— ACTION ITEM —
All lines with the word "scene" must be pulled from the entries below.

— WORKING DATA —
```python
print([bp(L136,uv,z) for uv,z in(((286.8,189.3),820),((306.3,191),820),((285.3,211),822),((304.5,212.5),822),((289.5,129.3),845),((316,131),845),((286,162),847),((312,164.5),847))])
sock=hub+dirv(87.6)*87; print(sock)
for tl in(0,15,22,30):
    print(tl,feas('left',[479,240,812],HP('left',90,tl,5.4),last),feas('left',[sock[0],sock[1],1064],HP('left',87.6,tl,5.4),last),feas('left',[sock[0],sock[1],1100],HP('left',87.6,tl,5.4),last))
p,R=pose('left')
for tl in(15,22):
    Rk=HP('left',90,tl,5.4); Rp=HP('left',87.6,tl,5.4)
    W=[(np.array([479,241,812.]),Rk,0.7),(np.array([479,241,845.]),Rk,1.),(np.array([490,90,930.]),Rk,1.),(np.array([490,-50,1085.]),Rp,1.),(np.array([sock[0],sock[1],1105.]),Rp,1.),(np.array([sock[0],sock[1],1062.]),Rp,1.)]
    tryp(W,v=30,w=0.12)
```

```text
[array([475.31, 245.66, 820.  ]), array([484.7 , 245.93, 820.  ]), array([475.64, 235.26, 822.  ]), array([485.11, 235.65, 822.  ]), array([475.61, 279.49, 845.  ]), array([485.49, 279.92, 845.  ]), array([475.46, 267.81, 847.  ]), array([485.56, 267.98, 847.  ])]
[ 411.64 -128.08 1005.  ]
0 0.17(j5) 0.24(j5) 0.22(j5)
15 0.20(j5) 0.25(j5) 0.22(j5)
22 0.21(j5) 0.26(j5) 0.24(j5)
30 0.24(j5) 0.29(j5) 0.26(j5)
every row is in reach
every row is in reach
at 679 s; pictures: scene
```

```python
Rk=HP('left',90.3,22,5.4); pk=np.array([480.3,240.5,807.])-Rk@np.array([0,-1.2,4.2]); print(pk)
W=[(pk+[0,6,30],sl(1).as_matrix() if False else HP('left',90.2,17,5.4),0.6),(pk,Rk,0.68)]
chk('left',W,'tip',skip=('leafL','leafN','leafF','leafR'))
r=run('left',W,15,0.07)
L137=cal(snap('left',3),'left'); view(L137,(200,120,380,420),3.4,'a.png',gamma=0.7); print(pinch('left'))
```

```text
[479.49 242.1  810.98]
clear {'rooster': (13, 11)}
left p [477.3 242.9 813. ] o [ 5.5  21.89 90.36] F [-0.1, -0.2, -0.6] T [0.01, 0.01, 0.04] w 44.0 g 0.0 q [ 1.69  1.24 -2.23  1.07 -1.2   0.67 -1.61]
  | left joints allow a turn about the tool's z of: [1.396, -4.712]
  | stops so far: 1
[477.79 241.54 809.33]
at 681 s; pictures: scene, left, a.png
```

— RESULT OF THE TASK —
at 679 s; pictures: scene
at 681 s; pictures: scene, left, a.png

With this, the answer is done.